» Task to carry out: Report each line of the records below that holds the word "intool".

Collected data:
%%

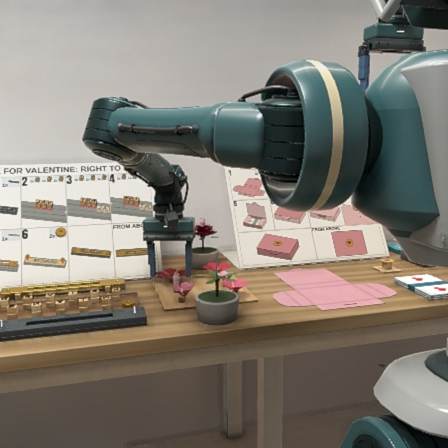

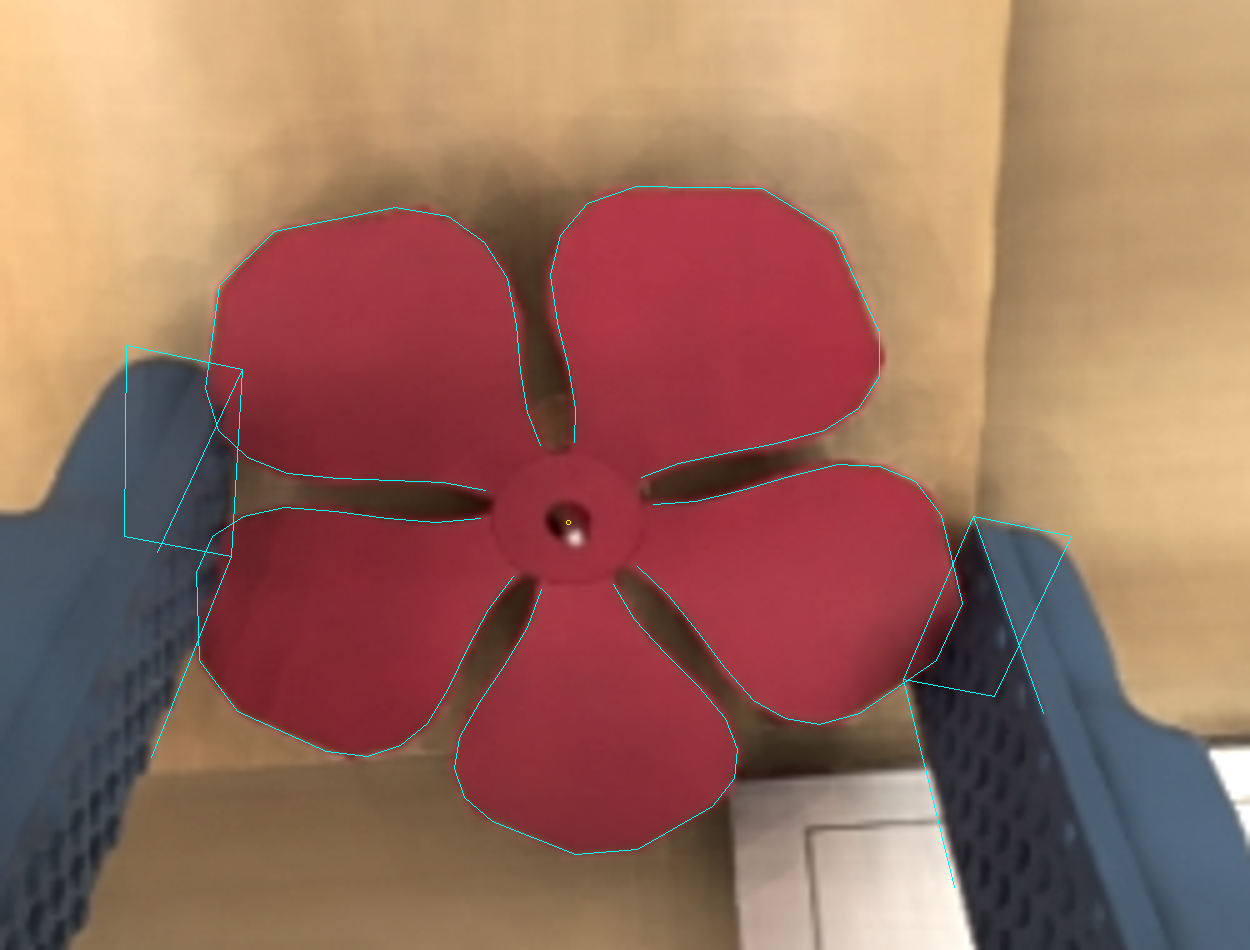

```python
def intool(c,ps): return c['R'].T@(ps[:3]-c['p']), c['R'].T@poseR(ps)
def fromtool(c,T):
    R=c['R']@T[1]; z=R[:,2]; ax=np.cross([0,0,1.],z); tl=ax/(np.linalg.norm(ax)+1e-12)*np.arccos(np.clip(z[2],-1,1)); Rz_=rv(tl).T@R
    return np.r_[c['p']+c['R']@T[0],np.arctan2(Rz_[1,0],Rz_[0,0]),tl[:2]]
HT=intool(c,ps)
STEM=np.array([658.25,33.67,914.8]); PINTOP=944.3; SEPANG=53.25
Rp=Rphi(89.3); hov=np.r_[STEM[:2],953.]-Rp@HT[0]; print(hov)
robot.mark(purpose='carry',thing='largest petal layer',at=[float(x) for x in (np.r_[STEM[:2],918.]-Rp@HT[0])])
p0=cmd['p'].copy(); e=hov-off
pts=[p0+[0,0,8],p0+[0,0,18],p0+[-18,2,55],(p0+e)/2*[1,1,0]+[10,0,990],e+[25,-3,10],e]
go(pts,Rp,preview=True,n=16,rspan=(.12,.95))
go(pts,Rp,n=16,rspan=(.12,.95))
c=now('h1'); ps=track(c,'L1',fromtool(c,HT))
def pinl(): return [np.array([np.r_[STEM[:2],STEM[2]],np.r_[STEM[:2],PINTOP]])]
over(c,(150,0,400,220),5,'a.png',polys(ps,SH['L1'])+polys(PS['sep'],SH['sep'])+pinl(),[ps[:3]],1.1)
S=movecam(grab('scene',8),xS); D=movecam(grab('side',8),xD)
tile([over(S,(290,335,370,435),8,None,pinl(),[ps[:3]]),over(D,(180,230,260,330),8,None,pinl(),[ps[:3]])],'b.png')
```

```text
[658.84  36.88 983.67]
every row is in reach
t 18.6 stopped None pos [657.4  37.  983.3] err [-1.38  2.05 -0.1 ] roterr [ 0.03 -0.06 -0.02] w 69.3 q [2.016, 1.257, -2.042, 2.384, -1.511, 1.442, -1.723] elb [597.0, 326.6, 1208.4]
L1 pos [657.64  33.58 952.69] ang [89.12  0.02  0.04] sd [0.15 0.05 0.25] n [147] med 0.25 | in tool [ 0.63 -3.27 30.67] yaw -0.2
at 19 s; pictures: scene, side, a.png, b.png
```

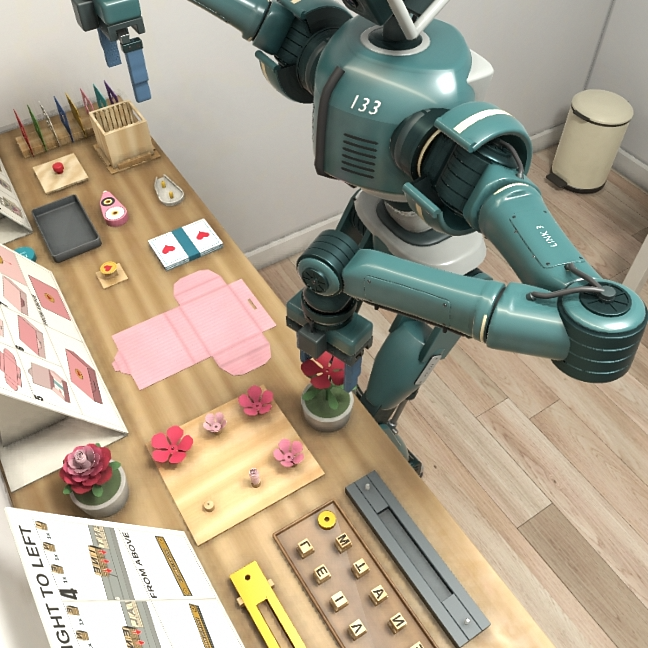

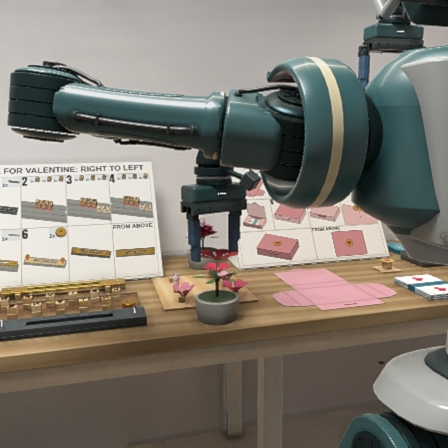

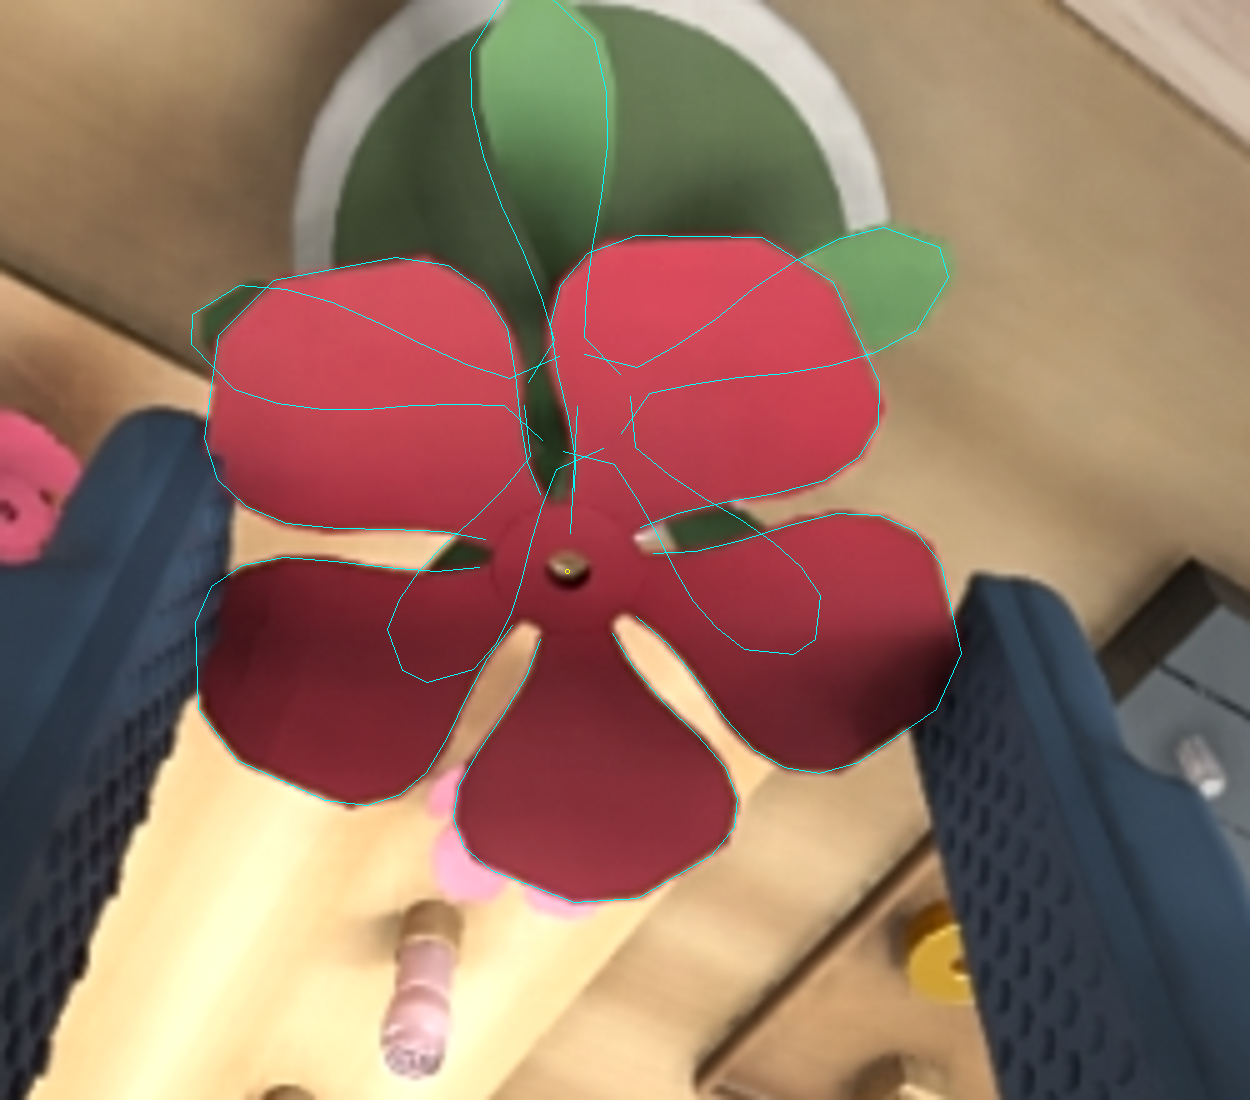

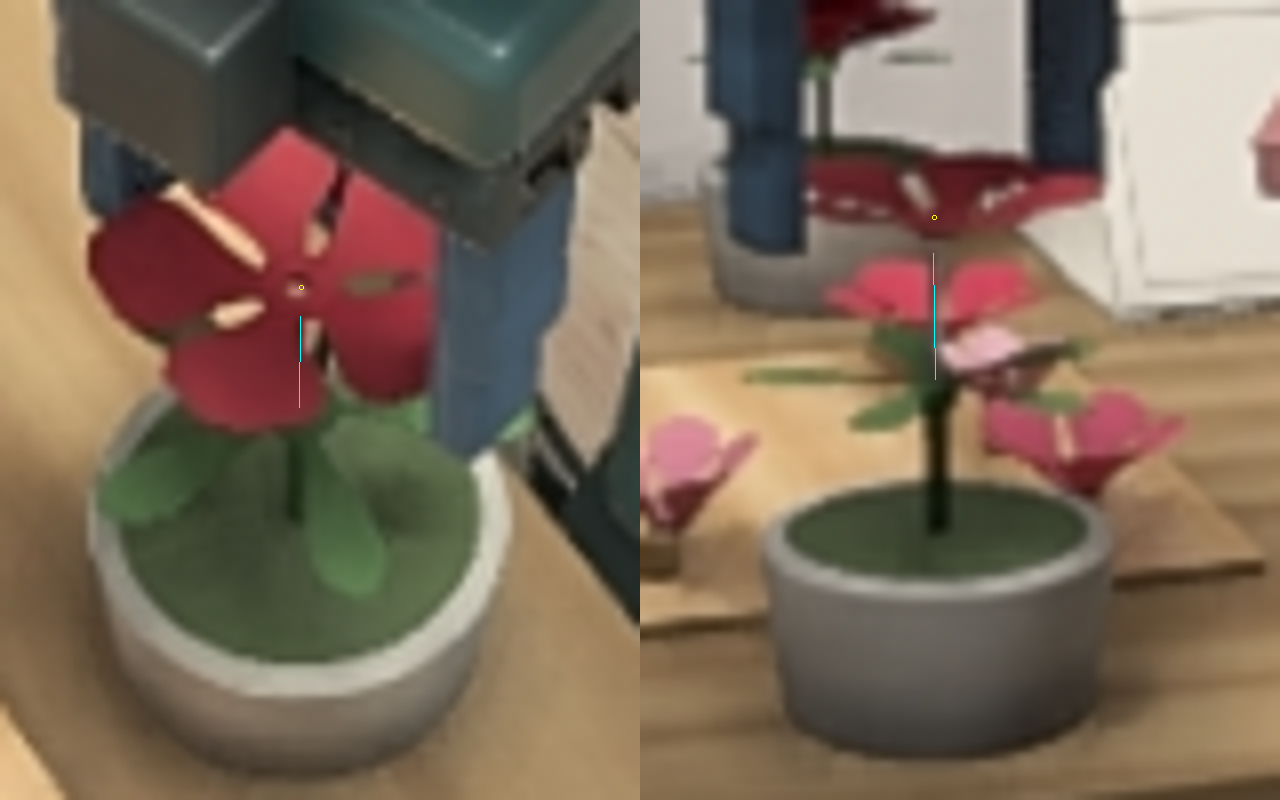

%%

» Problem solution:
def intool(c,ps): return c['R'].T@(ps[:3]-c['p']), c['R'].T@poseR(ps)
HT=intool(c,ps)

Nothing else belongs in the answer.